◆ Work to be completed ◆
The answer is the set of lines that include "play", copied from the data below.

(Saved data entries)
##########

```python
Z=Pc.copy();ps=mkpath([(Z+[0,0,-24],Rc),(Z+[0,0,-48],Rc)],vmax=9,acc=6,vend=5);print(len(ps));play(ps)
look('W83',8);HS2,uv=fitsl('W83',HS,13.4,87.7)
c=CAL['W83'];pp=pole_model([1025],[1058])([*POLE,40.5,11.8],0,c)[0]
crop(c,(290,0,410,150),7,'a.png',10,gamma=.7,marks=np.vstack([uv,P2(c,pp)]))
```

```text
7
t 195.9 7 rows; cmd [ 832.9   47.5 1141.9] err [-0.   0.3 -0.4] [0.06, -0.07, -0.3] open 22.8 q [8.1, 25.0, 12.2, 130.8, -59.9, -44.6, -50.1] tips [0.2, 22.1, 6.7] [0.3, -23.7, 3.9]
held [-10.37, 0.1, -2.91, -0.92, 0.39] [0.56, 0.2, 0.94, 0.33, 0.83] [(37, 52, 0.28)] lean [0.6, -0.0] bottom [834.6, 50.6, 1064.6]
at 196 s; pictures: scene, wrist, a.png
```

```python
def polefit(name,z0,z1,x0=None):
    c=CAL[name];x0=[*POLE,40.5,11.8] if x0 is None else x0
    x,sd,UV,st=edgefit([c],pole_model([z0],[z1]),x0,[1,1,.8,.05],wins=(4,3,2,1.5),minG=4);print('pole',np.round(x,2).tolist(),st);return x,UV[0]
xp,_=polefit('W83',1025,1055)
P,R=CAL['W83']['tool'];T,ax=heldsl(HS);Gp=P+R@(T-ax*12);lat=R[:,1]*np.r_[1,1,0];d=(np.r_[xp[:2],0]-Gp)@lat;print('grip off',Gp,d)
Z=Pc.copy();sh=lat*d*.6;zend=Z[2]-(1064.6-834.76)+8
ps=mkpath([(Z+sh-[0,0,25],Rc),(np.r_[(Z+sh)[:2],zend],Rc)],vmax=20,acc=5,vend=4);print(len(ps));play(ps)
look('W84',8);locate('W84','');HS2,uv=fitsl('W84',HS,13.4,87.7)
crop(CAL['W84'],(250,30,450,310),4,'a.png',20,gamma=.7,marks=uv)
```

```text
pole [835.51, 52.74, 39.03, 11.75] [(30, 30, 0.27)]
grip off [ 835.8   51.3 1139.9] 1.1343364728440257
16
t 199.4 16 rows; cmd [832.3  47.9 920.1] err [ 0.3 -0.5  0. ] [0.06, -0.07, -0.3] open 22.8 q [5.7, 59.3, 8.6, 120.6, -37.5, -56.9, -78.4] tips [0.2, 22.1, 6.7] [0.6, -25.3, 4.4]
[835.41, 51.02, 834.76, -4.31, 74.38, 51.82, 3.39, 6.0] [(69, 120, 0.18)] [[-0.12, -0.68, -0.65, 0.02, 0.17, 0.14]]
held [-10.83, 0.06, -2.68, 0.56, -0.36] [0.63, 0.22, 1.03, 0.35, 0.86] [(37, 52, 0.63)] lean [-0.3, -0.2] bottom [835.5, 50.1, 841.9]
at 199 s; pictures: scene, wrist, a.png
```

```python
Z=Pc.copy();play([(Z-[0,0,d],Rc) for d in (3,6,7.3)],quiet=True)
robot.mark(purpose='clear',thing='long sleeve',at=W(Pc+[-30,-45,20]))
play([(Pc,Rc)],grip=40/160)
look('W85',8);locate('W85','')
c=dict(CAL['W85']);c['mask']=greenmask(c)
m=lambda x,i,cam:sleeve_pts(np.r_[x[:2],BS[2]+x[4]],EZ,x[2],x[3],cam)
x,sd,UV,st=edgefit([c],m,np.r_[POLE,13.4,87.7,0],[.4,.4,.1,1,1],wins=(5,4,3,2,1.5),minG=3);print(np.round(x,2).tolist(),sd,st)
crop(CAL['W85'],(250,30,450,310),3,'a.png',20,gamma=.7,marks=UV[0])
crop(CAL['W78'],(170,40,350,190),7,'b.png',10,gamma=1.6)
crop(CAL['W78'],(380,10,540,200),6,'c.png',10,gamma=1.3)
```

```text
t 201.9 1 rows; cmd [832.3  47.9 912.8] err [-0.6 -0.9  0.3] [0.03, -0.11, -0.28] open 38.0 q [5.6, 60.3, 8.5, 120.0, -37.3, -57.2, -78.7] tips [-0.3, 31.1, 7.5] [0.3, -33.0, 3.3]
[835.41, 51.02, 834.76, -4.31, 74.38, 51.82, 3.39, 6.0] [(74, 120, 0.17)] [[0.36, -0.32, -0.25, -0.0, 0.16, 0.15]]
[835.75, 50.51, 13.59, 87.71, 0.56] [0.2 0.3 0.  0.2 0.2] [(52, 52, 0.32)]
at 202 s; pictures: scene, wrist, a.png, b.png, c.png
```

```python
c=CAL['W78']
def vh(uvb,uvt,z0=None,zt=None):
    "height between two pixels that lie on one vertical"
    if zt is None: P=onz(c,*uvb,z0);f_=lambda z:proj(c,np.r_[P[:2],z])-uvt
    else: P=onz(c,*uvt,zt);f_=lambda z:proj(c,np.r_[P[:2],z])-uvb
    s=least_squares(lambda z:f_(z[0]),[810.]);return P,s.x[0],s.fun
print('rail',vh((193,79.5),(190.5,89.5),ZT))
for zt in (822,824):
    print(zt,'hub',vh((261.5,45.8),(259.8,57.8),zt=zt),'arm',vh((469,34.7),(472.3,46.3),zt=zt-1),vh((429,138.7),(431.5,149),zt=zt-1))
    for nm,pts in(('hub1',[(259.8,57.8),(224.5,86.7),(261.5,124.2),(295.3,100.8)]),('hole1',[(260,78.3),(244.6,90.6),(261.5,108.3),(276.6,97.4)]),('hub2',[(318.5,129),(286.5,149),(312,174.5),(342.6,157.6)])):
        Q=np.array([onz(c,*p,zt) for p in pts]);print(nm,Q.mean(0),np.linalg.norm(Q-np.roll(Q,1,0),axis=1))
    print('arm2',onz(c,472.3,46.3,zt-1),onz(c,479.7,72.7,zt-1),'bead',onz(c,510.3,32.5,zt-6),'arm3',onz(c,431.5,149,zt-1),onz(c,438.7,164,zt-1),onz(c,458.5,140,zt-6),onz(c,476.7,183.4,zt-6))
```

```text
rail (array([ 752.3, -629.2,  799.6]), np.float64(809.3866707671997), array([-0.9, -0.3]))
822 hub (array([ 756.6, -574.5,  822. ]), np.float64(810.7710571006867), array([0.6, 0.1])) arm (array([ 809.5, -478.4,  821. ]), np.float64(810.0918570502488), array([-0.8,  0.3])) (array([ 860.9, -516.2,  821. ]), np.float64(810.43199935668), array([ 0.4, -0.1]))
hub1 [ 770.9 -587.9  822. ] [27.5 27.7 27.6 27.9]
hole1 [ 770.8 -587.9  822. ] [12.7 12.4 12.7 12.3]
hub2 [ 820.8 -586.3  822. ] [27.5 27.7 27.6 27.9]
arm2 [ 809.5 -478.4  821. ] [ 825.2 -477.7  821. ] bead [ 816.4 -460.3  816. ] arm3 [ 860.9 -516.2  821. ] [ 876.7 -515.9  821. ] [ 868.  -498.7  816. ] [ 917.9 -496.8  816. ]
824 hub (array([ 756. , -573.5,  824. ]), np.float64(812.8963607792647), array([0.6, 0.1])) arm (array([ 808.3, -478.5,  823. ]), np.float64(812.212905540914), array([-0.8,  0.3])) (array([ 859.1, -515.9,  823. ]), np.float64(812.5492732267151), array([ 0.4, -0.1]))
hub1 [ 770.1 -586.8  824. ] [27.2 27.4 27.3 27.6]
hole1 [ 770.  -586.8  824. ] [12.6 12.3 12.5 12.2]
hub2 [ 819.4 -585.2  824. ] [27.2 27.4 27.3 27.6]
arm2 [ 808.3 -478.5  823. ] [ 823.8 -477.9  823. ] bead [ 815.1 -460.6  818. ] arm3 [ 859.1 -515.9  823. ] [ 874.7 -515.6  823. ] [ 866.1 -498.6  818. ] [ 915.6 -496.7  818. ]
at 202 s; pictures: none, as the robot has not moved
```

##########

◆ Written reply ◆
Z=Pc.copy();ps=mkpath([(Z+[0,0,-24],Rc),(Z+[0,0,-48],Rc)],vmax=9,acc=6,vend=5);print(len(ps));play(ps)
ps=mkpath([(Z+sh-[0,0,25],Rc),(np.r_[(Z+sh)[:2],zend],Rc)],vmax=20,acc=5,vend=4);print(len(ps));play(ps)
Z=Pc.copy();play([(Z-[0,0,d],Rc) for d in (3,6,7.3)],quiet=True)
play([(Pc,Rc)],grip=40/160)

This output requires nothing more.